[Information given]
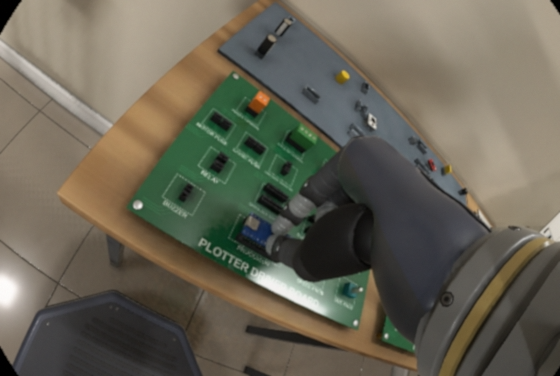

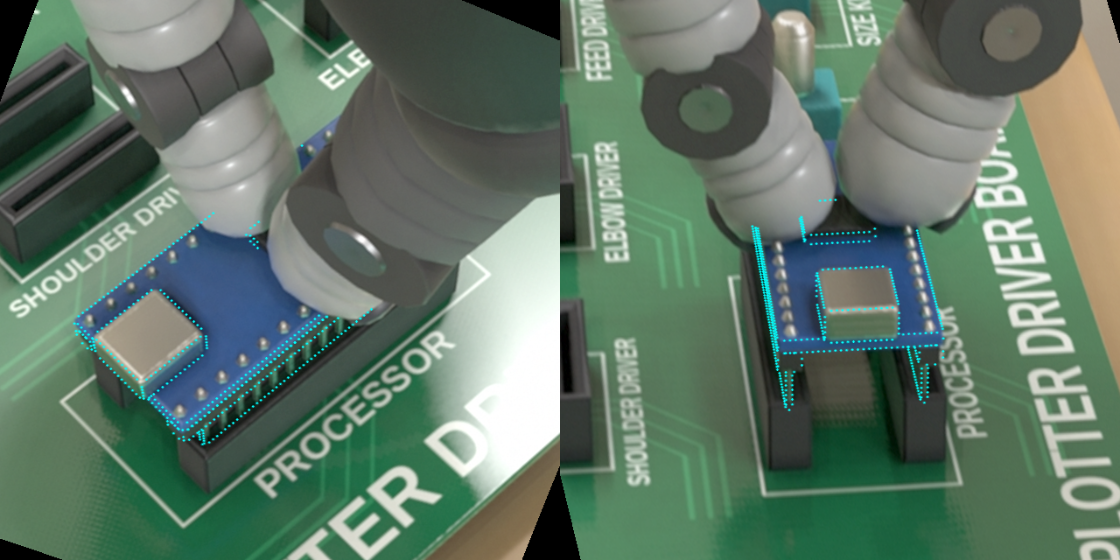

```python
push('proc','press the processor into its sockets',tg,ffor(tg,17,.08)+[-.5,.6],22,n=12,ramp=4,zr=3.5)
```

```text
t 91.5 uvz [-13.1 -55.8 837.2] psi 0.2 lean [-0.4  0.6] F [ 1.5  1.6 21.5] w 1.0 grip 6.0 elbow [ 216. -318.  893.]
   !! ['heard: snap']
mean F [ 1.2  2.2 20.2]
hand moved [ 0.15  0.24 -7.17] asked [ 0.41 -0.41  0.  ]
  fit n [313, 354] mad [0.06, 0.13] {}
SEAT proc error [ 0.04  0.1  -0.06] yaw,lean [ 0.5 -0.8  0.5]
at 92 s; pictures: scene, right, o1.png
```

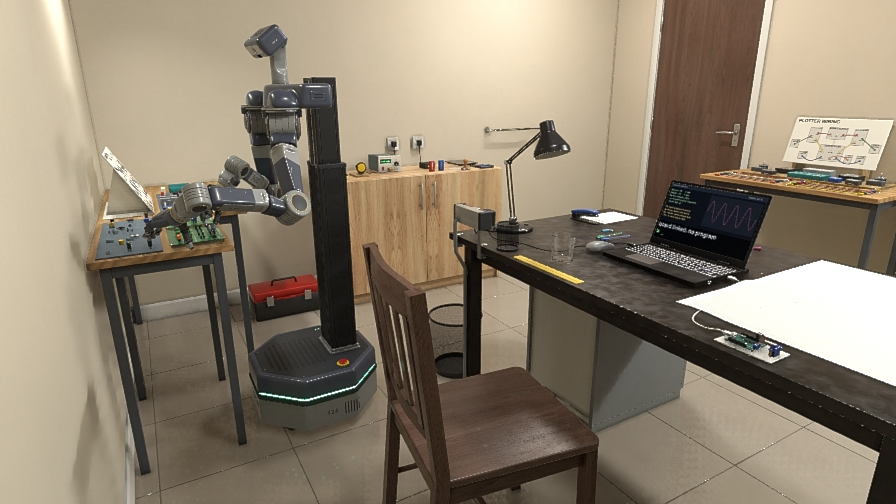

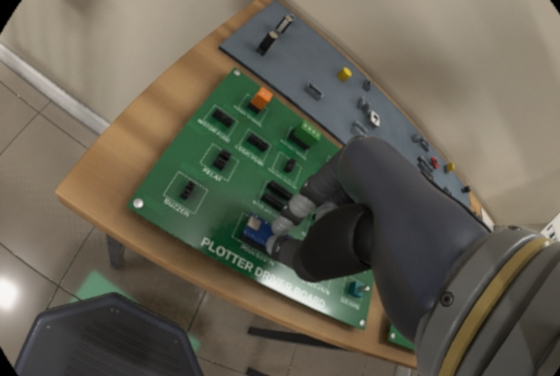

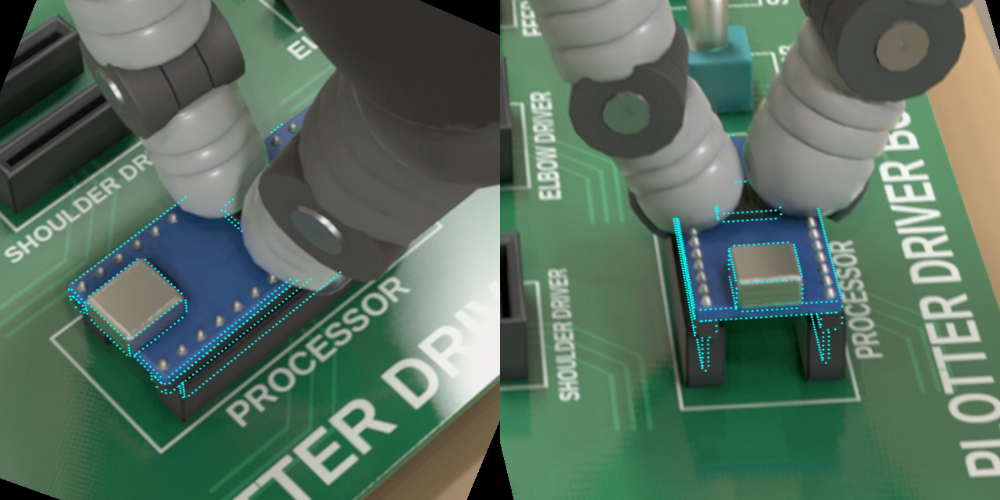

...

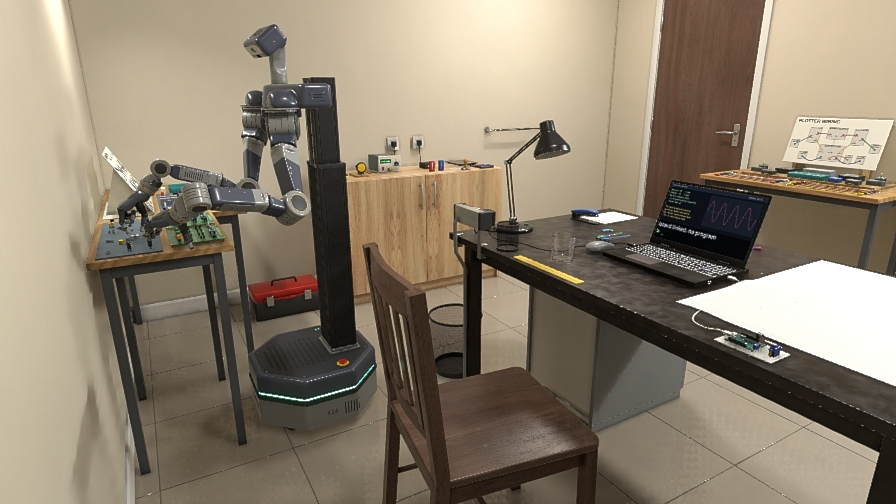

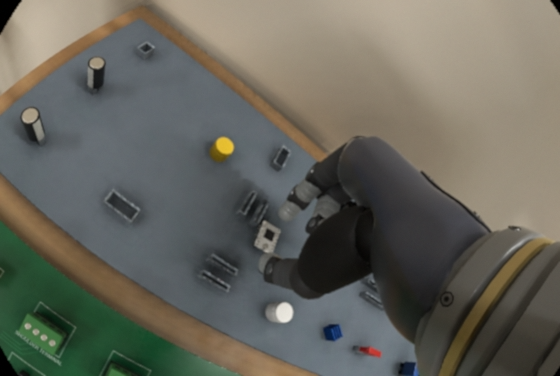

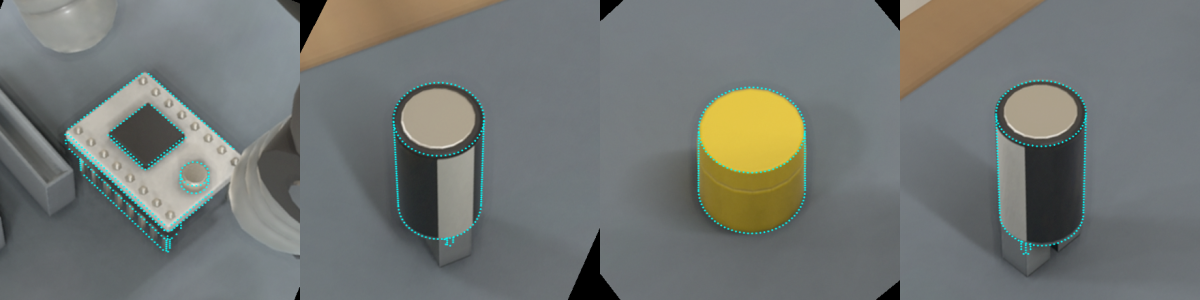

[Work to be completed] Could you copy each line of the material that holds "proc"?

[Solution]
push('proc','press the processor into its sockets',tg,ffor(tg,17,.08)+[-.5,.6],22,n=12,ramp=4,zr=3.5)
SEAT proc error [ 0.04  0.1  -0.06] yaw,lean [ 0.5 -0.8  0.5]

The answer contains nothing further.